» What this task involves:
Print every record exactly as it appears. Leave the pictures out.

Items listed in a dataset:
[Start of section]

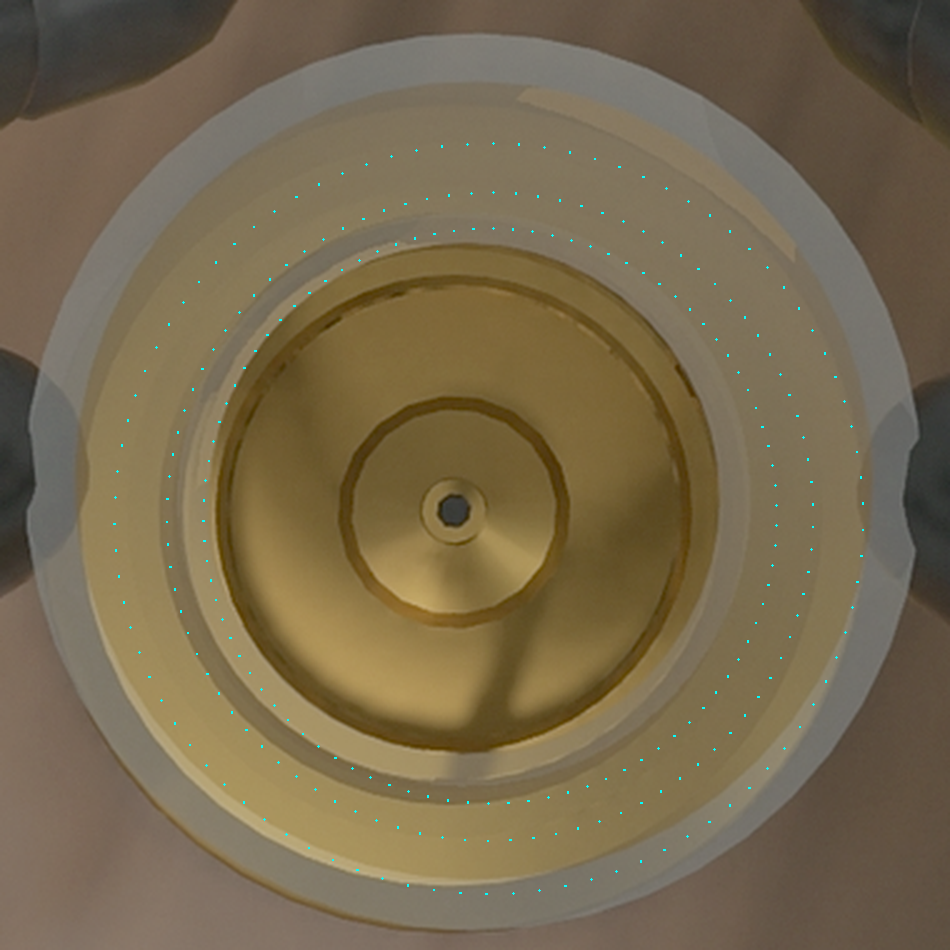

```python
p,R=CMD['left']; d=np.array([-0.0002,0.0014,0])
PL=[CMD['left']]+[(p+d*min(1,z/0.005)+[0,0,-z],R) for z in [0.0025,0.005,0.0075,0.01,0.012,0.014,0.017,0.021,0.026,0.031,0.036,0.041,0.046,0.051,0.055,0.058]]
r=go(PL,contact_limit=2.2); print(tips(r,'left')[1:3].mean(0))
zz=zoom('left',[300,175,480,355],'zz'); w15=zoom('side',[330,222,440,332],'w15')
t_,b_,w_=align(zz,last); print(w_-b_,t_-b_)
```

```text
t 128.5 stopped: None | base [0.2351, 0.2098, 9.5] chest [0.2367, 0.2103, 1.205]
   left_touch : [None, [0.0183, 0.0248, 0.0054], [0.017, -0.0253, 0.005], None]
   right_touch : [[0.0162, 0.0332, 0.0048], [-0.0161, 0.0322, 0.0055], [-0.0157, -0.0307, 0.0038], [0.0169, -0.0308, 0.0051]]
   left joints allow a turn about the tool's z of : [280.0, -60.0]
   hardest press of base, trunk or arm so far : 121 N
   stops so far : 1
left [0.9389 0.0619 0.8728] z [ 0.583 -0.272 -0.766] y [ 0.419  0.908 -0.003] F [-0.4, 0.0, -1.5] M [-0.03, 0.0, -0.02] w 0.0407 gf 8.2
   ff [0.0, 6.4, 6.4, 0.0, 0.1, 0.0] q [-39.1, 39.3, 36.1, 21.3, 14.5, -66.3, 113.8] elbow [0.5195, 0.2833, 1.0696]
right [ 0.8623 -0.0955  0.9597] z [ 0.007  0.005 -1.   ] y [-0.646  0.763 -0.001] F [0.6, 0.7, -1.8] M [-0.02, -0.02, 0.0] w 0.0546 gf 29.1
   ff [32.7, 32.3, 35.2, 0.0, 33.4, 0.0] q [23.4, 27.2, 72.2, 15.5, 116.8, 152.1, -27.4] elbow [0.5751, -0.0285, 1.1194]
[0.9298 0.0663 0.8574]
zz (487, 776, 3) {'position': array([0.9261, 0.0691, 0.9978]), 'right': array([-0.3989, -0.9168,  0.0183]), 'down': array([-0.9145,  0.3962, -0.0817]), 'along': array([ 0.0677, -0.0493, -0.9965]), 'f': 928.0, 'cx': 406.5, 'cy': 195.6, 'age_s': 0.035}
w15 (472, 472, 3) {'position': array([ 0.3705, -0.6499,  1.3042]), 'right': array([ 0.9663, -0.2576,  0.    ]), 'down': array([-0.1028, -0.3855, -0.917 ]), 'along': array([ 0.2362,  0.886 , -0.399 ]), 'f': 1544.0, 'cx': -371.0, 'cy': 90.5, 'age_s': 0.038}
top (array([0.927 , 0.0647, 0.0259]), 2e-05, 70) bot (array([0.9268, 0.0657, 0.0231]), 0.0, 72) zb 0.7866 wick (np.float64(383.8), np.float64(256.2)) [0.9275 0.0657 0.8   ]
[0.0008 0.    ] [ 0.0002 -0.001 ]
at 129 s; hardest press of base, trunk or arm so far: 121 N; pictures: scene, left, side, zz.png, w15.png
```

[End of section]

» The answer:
```python
p,R=CMD['left']; d=np.array([-0.0002,0.0014,0])
PL=[CMD['left']]+[(p+d*min(1,z/0.005)+[0,0,-z],R) for z in [0.0025,0.005,0.0075,0.01,0.012,0.014,0.017,0.021,0.026,0.031,0.036,0.041,0.046,0.051,0.055,0.058]]
r=go(PL,contact_limit=2.2); print(tips(r,'left')[1:3].mean(0))
zz=zoom('left',[300,175,480,355],'zz'); w15=zoom('side',[330,222,440,332],'w15')
t_,b_,w_=align(zz,last); print(w_-b_,t_-b_)
```

```text
t 128.5 stopped: None | base [0.2351, 0.2098, 9.5] chest [0.2367, 0.2103, 1.205]
   left_touch : [None, [0.0183, 0.0248, 0.0054], [0.017, -0.0253, 0.005], None]
   right_touch : [[0.0162, 0.0332, 0.0048], [-0.0161, 0.0322, 0.0055], [-0.0157, -0.0307, 0.0038], [0.0169, -0.0308, 0.0051]]
   left joints allow a turn about the tool's z of : [280.0, -60.0]
   hardest press of base, trunk or arm so far : 121 N
   stops so far : 1
left [0.9389 0.0619 0.8728] z [ 0.583 -0.272 -0.766] y [ 0.419  0.908 -0.003] F [-0.4, 0.0, -1.5] M [-0.03, 0.0, -0.02] w 0.0407 gf 8.2
   ff [0.0, 6.4, 6.4, 0.0, 0.1, 0.0] q [-39.1, 39.3, 36.1, 21.3, 14.5, -66.3, 113.8] elbow [0.5195, 0.2833, 1.0696]
right [ 0.8623 -0.0955  0.9597] z [ 0.007  0.005 -1.   ] y [-0.646  0.763 -0.001] F [0.6, 0.7, -1.8] M [-0.02, -0.02, 0.0] w 0.0546 gf 29.1
   ff [32.7, 32.3, 35.2, 0.0, 33.4, 0.0] q [23.4, 27.2, 72.2, 15.5, 116.8, 152.1, -27.4] elbow [0.5751, -0.0285, 1.1194]
[0.9298 0.0663 0.8574]
zz (487, 776, 3) {'position': array([0.9261, 0.0691, 0.9978]), 'right': array([-0.3989, -0.9168,  0.0183]), 'down': array([-0.9145,  0.3962, -0.0817]), 'along': array([ 0.0677, -0.0493, -0.9965]), 'f': 928.0, 'cx': 406.5, 'cy': 195.6, 'age_s': 0.035}
w15 (472, 472, 3) {'position': array([ 0.3705, -0.6499,  1.3042]), 'right': array([ 0.9663, -0.2576,  0.    ]), 'down': array([-0.1028, -0.3855, -0.917 ]), 'along': array([ 0.2362,  0.886 , -0.399 ]), 'f': 1544.0, 'cx': -371.0, 'cy': 90.5, 'age_s': 0.038}
top (array([0.927 , 0.0647, 0.0259]), 2e-05, 70) bot (array([0.9268, 0.0657, 0.0231]), 0.0, 72) zb 0.7866 wick (np.float64(383.8), np.float64(256.2)) [0.9275 0.0657 0.8   ]
[0.0008 0.    ] [ 0.0002 -0.001 ]
at 129 s; hardest press of base, trunk or arm so far: 121 N; pictures: scene, left, side, zz.png, w15.png
```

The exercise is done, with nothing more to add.